Став на ноги, но всё ещё с опущенной головой, фра Кристофоро отвечал:
— Так я могу, стало быть, надеяться, что вы даруете мне прощенье? А если я получу его от вас, кто же ещё сможет отказать мне в нём? О, если бы я мог услышать из уст ваших это слово — прощение!
— Прощение? Вы в нём больше не нуждаетесь. Но всё же, раз вы так хотите, то, разумеется, разумеется, я прощаю вас от всего сердца, да и мы все…

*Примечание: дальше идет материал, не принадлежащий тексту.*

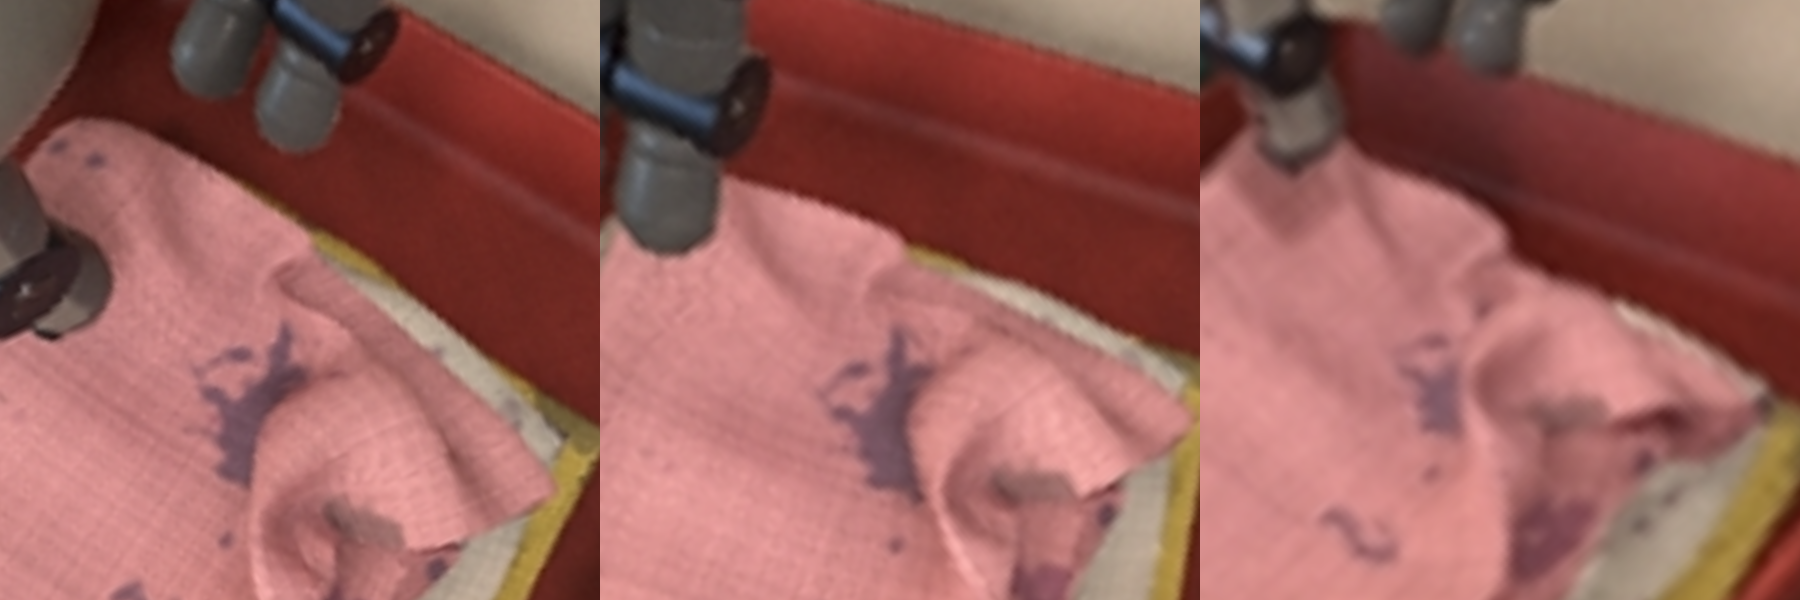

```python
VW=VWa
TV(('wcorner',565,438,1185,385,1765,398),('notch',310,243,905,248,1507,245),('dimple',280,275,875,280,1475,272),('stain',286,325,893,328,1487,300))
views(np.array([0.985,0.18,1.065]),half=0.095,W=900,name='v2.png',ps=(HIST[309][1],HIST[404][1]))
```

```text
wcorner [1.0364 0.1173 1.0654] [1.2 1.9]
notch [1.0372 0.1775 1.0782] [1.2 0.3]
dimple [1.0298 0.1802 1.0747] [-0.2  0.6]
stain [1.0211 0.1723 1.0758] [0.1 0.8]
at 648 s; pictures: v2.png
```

— Все, все! — в один голос подхватили присутствующие.
Лицо монаха озарилось благодарною радостью, сквозь которую всё же просвечивало смирение и глубокое сожаление о том зле, исправить которое не в силах было никакое человеческое отпущение. Сражённый этим зрелищем и охваченный общим волнением, хозяин заключил монаха в объятия, и они братски облобызались.
— Молодчина! Отлично! — раздалось со всех концов залы, все сразу двинулись и окружили монаха.
Тем временем появились слуги, неся обильное угощение. Хозяин приблизился к нашему Кристофоро, который явно собирался уйти, и сказал ему:
— Падре, отведайте хоть немного, явите мне этот знак вашего расположения!
И он принялся угощать его первым. Но тот, отступая и дружески отказываясь от угощения, ответил:
— Всё это теперь не для меня; однако я нимало не хочу отвергнуть ваши дары. Я собираюсь в дальний путь, так прикажите подать мне хлеба, и я смогу тогда говорить, что пользовался вашей милостыней, ел хлеб ваш — знак прощения.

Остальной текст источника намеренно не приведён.